My 14-year-old son and I homeschool and we both feel this way about math. My son didn't go into detail about why math makes him sad when his math loving geology professor aunt asked him why he didn't like math. He told her it wasn't that he couldn't do math. He never had a problem doing math (except for the problems dysgraphia causes) but we worked around those problems at home. He hopes to eventually take a CLEP test and be done with it. She told him that he would be limiting himself if he didn't go beyond algebra. I get the feeling that she thinks I should push him to do more. She made me feel like we were behind in math because he is only working at grade level.

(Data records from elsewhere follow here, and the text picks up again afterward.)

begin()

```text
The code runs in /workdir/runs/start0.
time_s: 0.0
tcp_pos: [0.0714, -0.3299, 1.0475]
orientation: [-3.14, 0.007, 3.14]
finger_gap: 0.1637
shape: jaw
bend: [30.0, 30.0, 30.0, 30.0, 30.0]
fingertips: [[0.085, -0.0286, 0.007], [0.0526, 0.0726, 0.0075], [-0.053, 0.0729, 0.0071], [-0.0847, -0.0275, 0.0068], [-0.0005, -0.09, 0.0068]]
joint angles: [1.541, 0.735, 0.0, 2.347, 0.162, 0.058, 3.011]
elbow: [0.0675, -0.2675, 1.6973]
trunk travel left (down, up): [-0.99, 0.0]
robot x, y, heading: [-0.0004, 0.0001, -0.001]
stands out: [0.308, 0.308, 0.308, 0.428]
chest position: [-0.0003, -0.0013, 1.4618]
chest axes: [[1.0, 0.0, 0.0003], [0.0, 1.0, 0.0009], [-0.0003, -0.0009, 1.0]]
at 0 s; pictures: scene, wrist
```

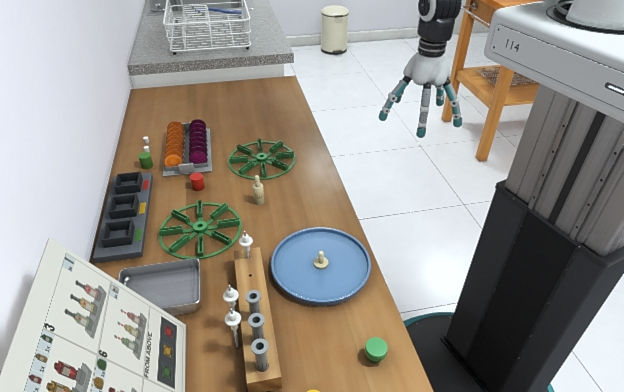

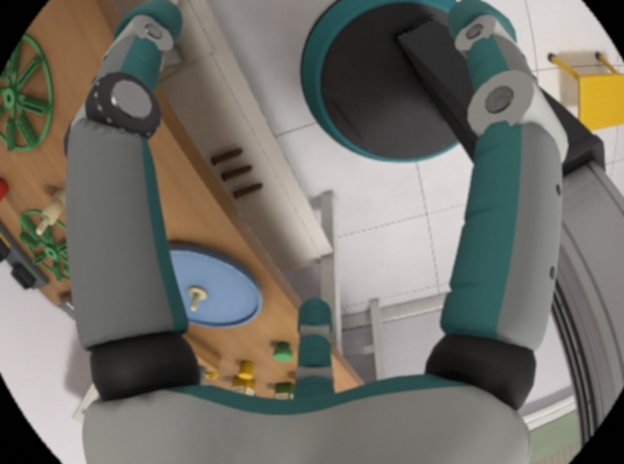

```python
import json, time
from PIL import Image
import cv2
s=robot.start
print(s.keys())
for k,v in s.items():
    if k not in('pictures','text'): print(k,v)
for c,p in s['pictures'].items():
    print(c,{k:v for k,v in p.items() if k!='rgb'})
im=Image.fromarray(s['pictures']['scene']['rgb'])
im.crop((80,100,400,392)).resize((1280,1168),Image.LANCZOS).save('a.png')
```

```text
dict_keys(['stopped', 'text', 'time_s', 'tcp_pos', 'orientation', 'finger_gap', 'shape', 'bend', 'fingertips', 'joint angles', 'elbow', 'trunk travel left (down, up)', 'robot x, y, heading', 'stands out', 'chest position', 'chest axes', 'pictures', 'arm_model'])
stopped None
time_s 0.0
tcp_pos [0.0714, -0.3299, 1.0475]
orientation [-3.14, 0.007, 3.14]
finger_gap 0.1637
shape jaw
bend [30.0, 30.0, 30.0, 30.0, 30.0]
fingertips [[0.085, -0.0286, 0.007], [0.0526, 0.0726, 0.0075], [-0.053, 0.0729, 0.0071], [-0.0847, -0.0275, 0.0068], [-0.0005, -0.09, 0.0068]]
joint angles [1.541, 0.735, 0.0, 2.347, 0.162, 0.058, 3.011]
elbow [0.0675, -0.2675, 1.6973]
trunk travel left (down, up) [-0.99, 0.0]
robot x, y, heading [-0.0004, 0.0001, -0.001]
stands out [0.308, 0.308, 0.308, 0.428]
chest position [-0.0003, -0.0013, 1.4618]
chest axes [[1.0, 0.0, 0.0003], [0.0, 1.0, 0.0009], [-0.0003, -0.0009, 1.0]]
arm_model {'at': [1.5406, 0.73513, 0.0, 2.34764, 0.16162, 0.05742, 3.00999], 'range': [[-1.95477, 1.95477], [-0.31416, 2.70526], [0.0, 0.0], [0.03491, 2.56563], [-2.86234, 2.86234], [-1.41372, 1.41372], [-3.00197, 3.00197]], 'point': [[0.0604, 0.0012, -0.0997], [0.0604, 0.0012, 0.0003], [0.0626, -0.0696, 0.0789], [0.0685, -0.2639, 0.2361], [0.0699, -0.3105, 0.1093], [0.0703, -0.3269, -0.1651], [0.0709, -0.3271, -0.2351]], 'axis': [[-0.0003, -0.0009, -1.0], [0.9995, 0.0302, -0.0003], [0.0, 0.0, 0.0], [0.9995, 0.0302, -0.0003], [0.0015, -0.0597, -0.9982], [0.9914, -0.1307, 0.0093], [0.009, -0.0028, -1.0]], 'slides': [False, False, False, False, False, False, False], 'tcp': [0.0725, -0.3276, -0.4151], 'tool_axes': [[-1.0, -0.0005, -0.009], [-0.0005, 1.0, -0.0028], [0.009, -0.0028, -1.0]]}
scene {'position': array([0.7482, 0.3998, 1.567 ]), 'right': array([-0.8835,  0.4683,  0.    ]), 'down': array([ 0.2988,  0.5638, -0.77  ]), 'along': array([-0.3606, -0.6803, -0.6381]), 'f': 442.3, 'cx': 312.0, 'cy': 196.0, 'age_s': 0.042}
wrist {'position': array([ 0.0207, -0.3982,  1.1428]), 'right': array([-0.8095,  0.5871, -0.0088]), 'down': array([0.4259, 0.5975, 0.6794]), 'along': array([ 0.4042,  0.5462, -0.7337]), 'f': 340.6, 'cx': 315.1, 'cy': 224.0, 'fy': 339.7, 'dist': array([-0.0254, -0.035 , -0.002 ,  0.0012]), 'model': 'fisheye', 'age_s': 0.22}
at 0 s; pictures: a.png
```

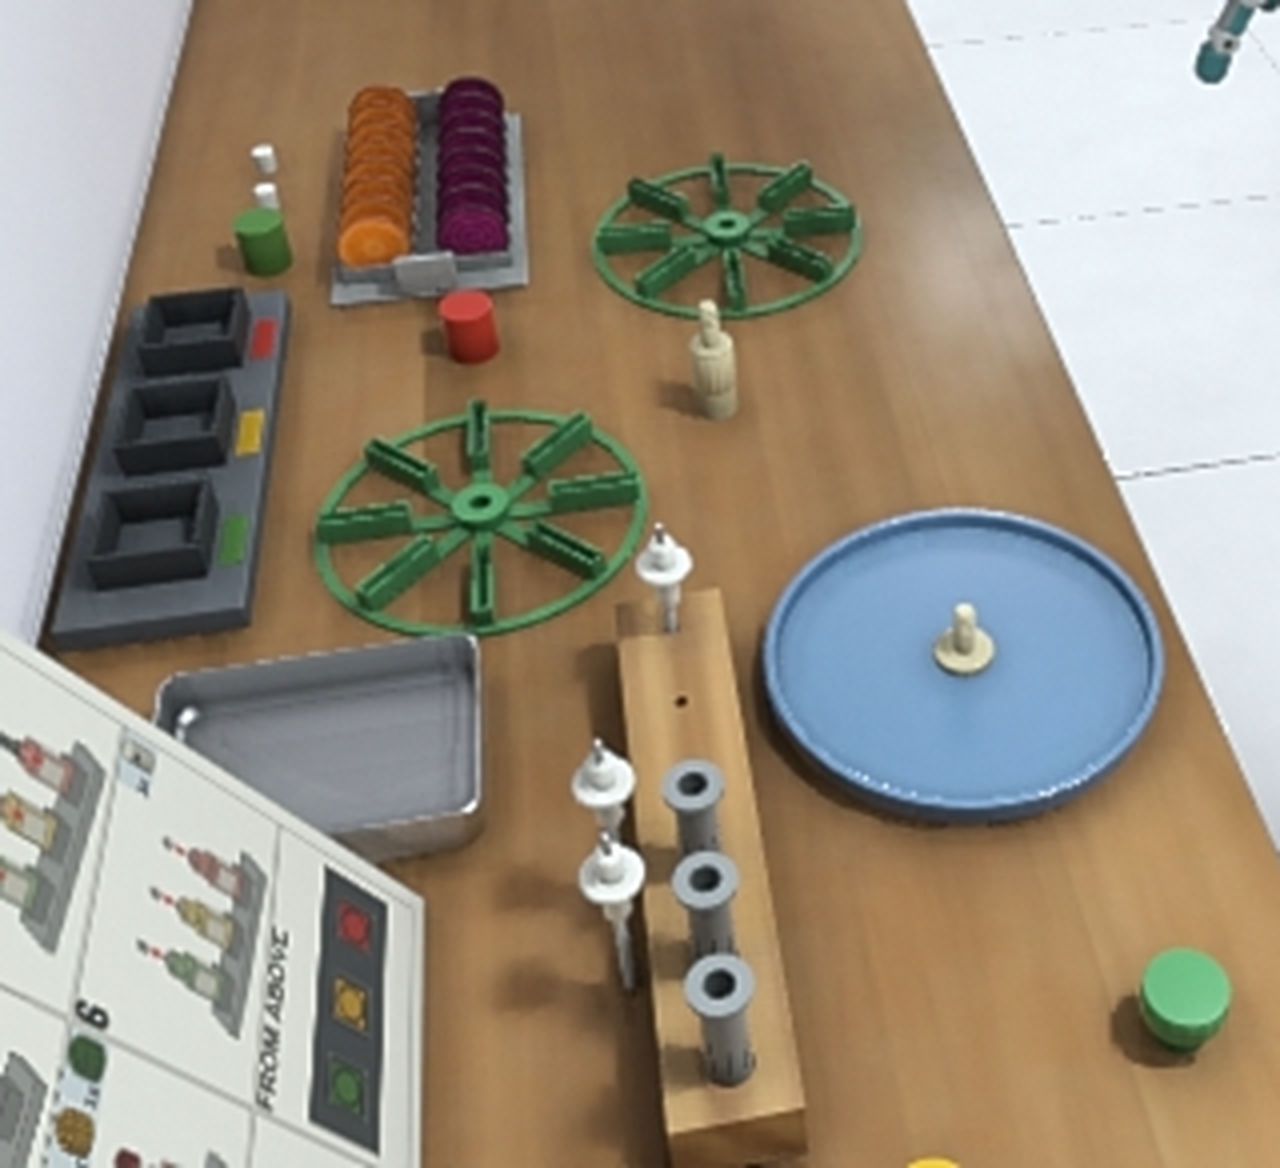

She, like probably a lot of other people on this board, thinks math is beautiful. Because of things that have happened recently I associate it with ugliness and sadness and anxiety and I think my son is feeling something similar. Probability, angles, degrees, and curves are words we associate with sadness and anxiety because of his scoliosis issues. For three years we lived our lives watching the numbers on the clock making sure he got the required number of painful hours in the brace. Getting enough hours in the brace meant he did not get enough hours of sleep because he could not sleep in it. At each appointment there was a number that we had to avoid. The numbers kept creeping closer to that awful number each time he went to the doctor no matter how much pain he went through in the brace. Then there are blood pressure numbers that go up because of anxiety and the doctor tells me my risk of having a stroke or heart attack in the next 10 years--so there are those awful probabilities again. I check the nutrition information on everything I eat for cholesterol (more numbers) and count calories and exercise for the recommended number of minutes every day trying to get as healthy as I can so I can help my son when he goes through a six-hour surgery and five days in the hospital. Ugly, depressing numbers everywhere I look--and then there are the numbers on the scale. There are no euphemisms for the "bad" numbers, a number is what it is.

We are just having a lot of trouble seeing the beauty in numbers right now and I am not going to push him. I think we both need a break, but then I start thinking about what my sister-in-law said. Is my son limiting himself if he doesn't go beyond algebra?